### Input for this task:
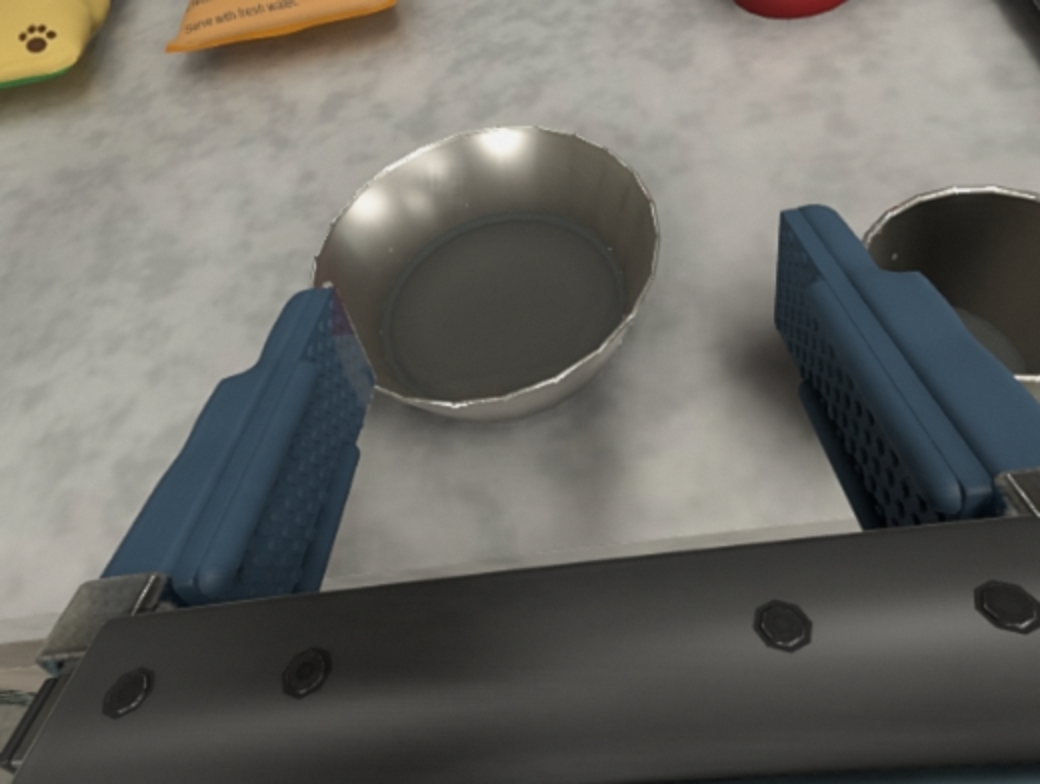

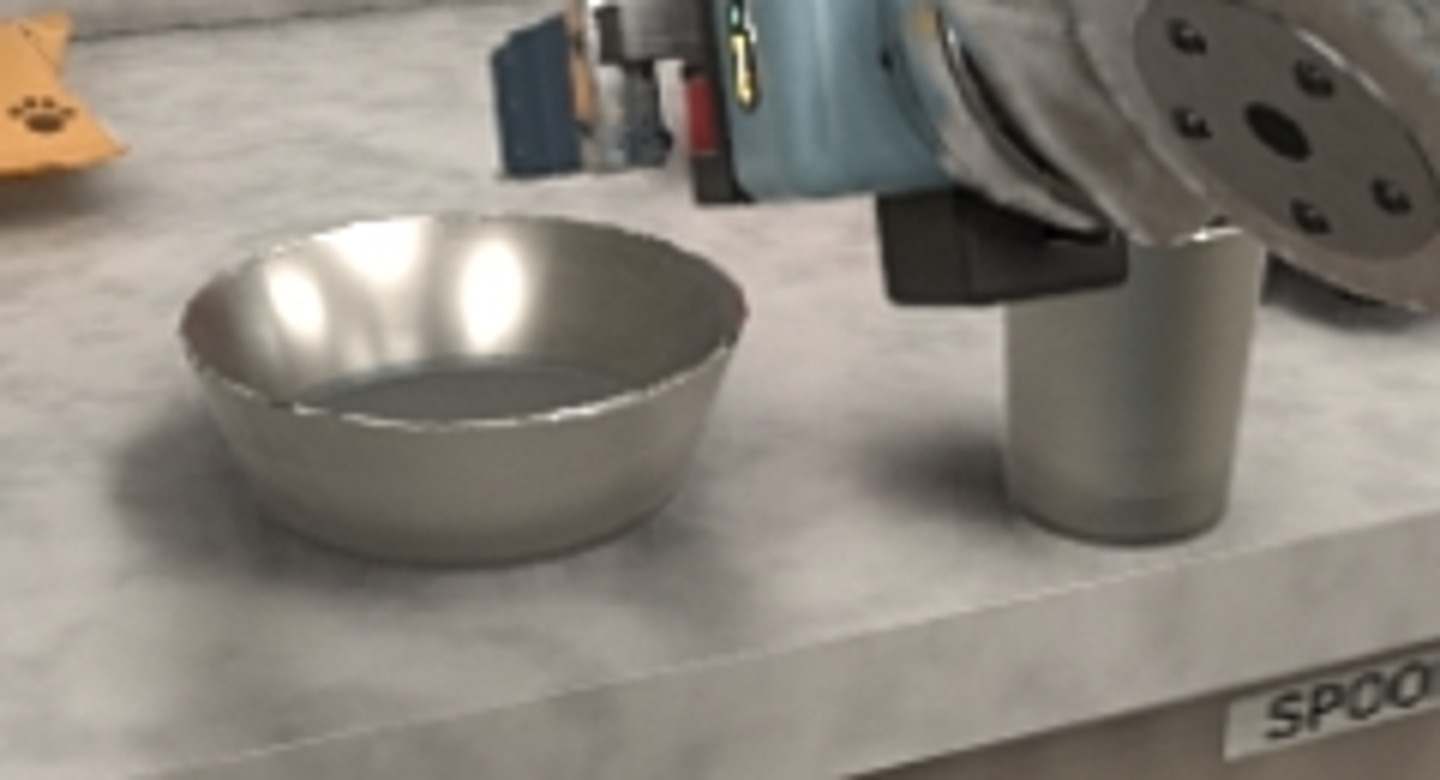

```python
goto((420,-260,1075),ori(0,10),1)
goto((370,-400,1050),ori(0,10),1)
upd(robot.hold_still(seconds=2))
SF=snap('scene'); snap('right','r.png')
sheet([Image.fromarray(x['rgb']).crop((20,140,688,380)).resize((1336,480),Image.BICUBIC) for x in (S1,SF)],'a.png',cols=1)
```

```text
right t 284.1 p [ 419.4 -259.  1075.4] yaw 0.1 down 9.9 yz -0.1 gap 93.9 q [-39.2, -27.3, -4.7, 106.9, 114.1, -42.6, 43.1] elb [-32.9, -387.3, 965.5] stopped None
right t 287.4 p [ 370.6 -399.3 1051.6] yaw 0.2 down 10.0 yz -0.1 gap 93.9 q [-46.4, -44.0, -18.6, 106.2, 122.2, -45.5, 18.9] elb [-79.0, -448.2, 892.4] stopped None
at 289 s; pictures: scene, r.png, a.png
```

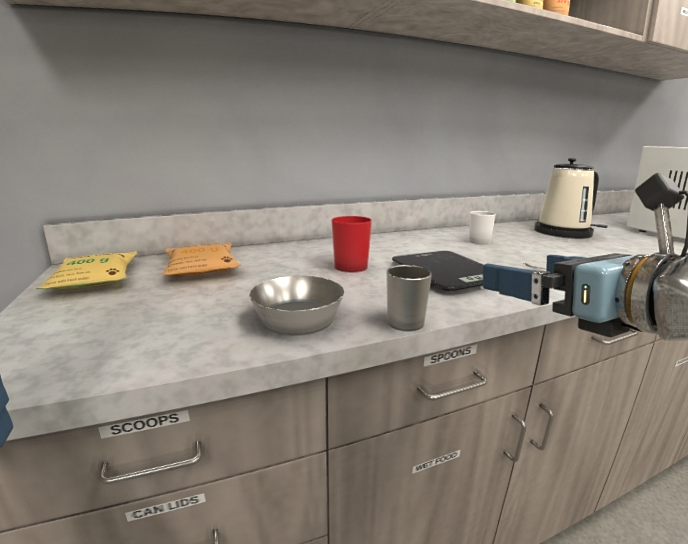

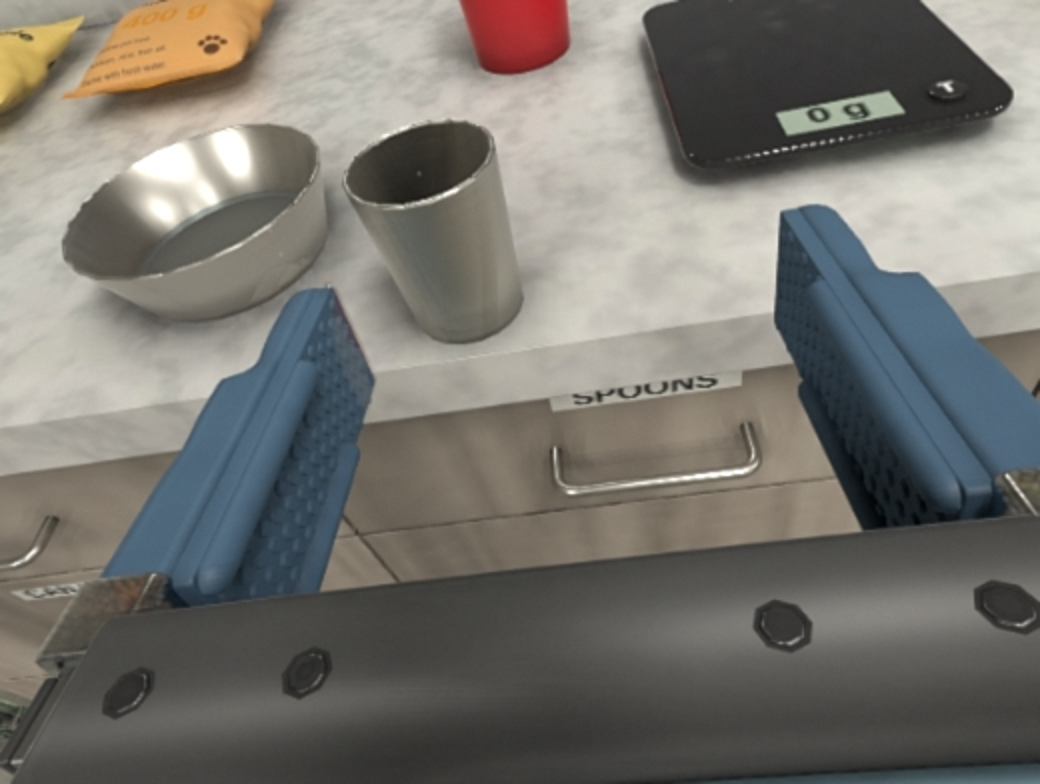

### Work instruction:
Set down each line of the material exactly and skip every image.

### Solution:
```python
goto((420,-260,1075),ori(0,10),1)
goto((370,-400,1050),ori(0,10),1)
upd(robot.hold_still(seconds=2))
SF=snap('scene'); snap('right','r.png')
sheet([Image.fromarray(x['rgb']).crop((20,140,688,380)).resize((1336,480),Image.BICUBIC) for x in (S1,SF)],'a.png',cols=1)
```

```text
right t 284.1 p [ 419.4 -259.  1075.4] yaw 0.1 down 9.9 yz -0.1 gap 93.9 q [-39.2, -27.3, -4.7, 106.9, 114.1, -42.6, 43.1] elb [-32.9, -387.3, 965.5] stopped None
right t 287.4 p [ 370.6 -399.3 1051.6] yaw 0.2 down 10.0 yz -0.1 gap 93.9 q [-46.4, -44.0, -18.6, 106.2, 122.2, -45.5, 18.9] elb [-79.0, -448.2, 892.4] stopped None
at 289 s; pictures: scene, r.png, a.png
```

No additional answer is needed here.